Cancer and Statistical Illusion

The cover of this month’s Wired promises "The Truth About Cancer" but the article inside is a tissue of misleading statistics and faulty logic.  The article begins with fancy graphics telling us "If we find cancer early, 90 percent survive" but "If we find cancer late, 10 percent survive." And this:

Find the disease early "and the odds of survival approach 90 percent…This reality would seem to make a plain case for shifting resources toward patients with a 90 percent, rather than a 10 or 20 percent, chance of survival."

Thus, the opening block of text commands, "Scientists should stop trying to cure cancer and start focusing on finding it early.  It’s the smart way to cheat death." 

The fallacy in all of this is painfully easy to spot.  If we measure survival, which these studies do, with a 5 or 10 year survival rate then obviously people whose cancers are detected early will survival longer than people whose cancers are detected late.
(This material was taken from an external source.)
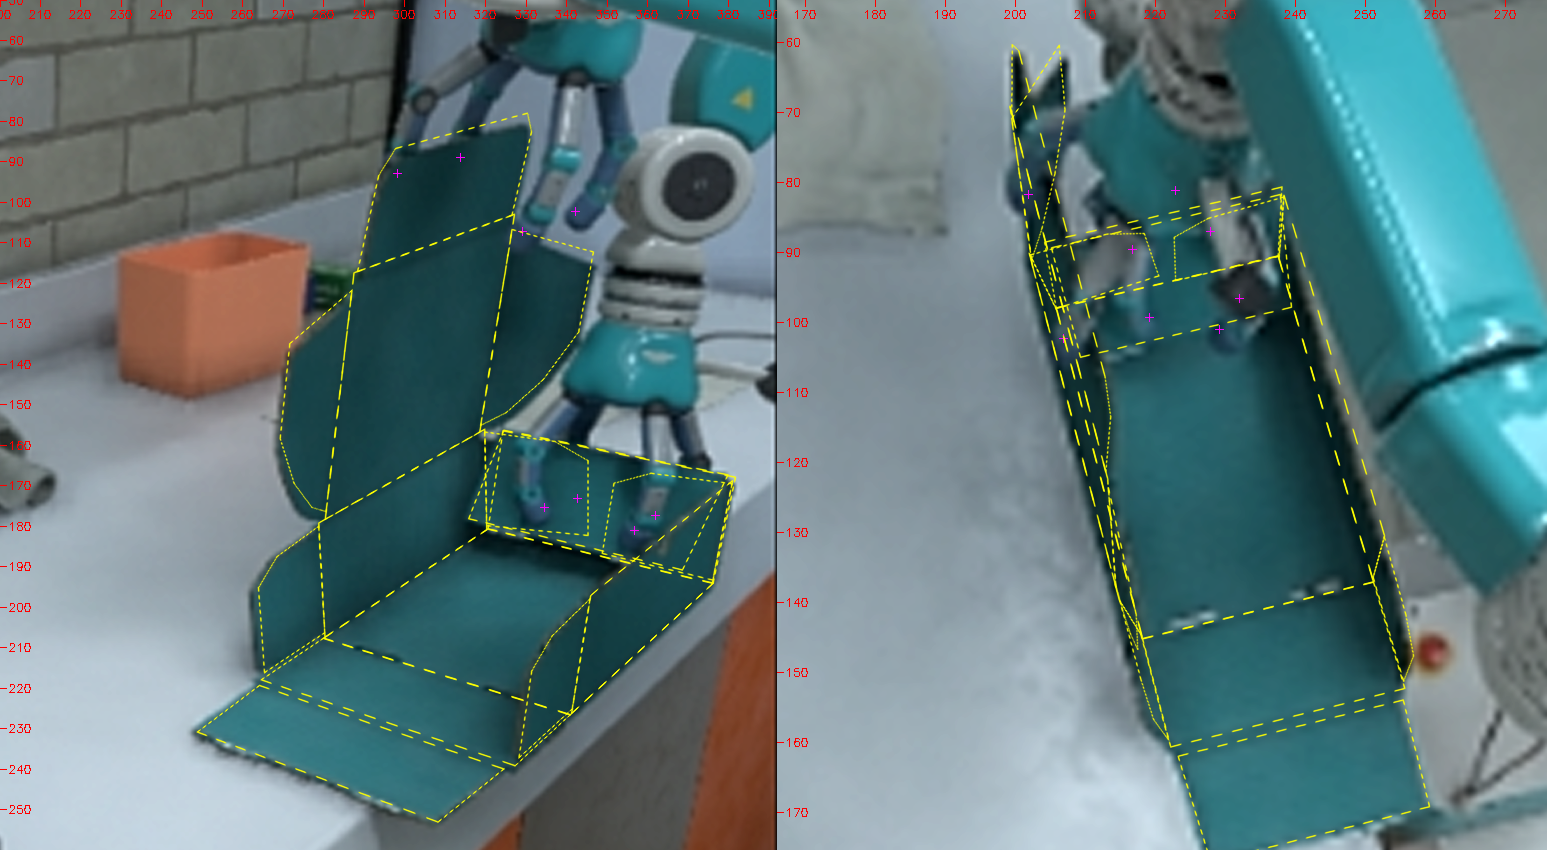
The key question is whether people who are treated early survive longer than people whose cancers are detected early but who are not treated.  In Thomas Goetz’s long article there is not a single piece of evidence which demonstrates that this is true.  Indeed, quite the opposite.  About 9 pages into the article, after the jump, we find this about CT scans for lung cancer:

As with the Action Project, these studies found that, yes, CT scans detected a huge number of early cancers–10 times as many as they would expect to find without scanning. In that regard, the scans did their job as a screening test. And as expected, the number of surgeries based on those diagnoses jumped. But when Bach looked at the resulting mortality rates, he found essentially no difference between those who received a CT scan and those who had not. Despite the additional surgeries, just as many people were dying as before.

Nowhere does the author mentions that this finding invalidates just about everything he has told us in the first eight pages.

Addendum 1 : Do note that I have nothing against early detection and I am not claiming that it never works.  My problem is with misleading statistical analysis.

Addendum 2: Careful readers will note that this is an almost perfect example of the economicitis fallacy that I blogged about late last year.